Brief Title: Web-based Implementation for the Science of Enhancing Resilience Study
Sponsor: Stanford University
Organization:

Study Overview

Official Title: Web-based Implementation for the Science of Enhancing Resilience Study
Status: COMPLETED
Status Verified Date: 2023-02
Last Known Status: None
Delayed Posting: No
If Stopped, Why?: Not Stopped
Has Expanded Access: False
If Expanded Access, NCT#: N/A
Has Expanded Access, NCT# Status: N/A
Acronym: WISER
Brief Summary: Resilience means a healthcare provider's ability to cope, recover, and learn from stressful events, as well as their access to resources that promote health and well-being. Neonatal intensive care unit (NICU) health professionals' need to have particularly good resilience, because their work is extremely stressful and their patients, fragile preterm infants, require their undivided attention. The investigators propose a feasible and engaging intervention to enhance resilience among NICU health professionals promoting their ability to provide safe care.
Detailed Description: Optimizing provider well-being is critical to the delivery of safe and high quality care to the most vulnerable of patients: very preterm babies.
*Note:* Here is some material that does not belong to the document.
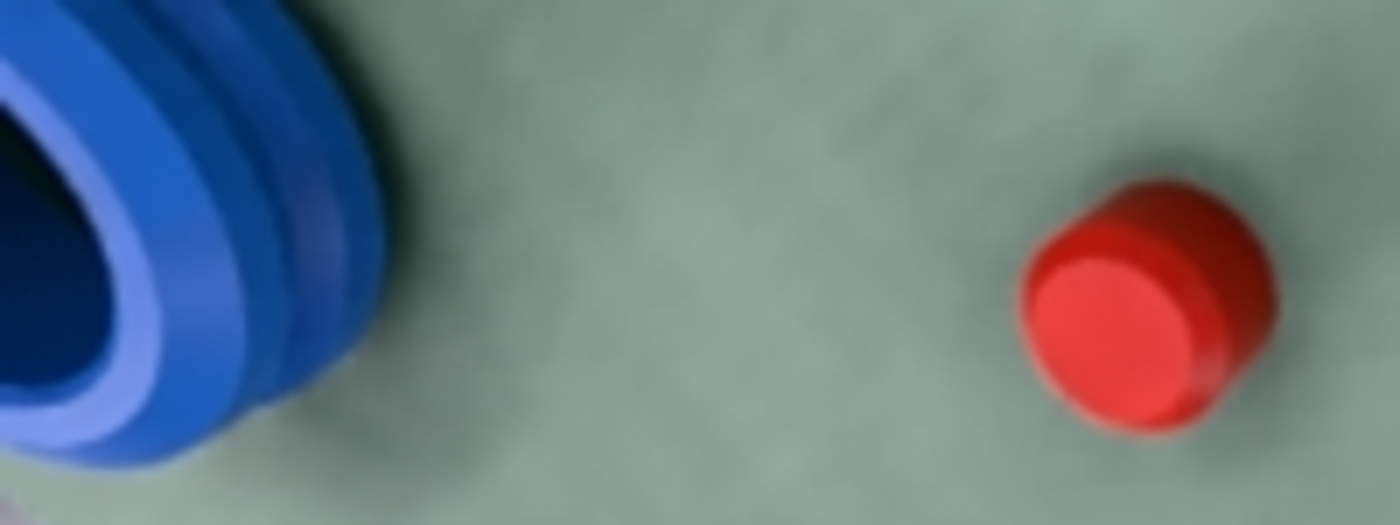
Major innovative objectives of this proposal include testing the Web-based Implementation for the Science of Enhancing Resilience (WISER) program's effectiveness in enhancing resilience among Neonatal Intensive Care Unit (NICU) health workers, evaluating its effect on unit safety culture, and examining its effect on clinical outcomes in preterm infants. The WISER program is an established but low-intensity yet engaging intervention, which integrates education and behavior modification to boost provider well-being and resilience in order to create an organizational environment which prevents patient harm.

Care for the more than 50,000 very low birth weight (VLBW; \< 1500 gm) infants born annually in the United States is challenging and expensive. Quality of care and outcomes vary widely. Increasing technical demands and patient acuity have pushed burnout among health workers to the breaking point. The few tested interventions that improve caregiver resilience lack feasibility for widespread adoption. This study is designed to achieve the following aims:

1. Test the effectiveness of WISER in improving NICU health professional resilience;
2. Test the effectiveness of WISER in improving patient safety and organizational outcomes;
3. Test the sustainability of WISER; and
4. Describe the barriers and facilitators of the WISER program.

The investigators will test the efficacy of the WISER Program in the NICU setting using a stepped-wedge mixed-methods randomized controlled trial (swRCT) at six tertiary care NICUs. The results of this trial will also provide insights into the causal relations between health worker resilience, the organizational environment, and clinical outcomes among infants born VLBW.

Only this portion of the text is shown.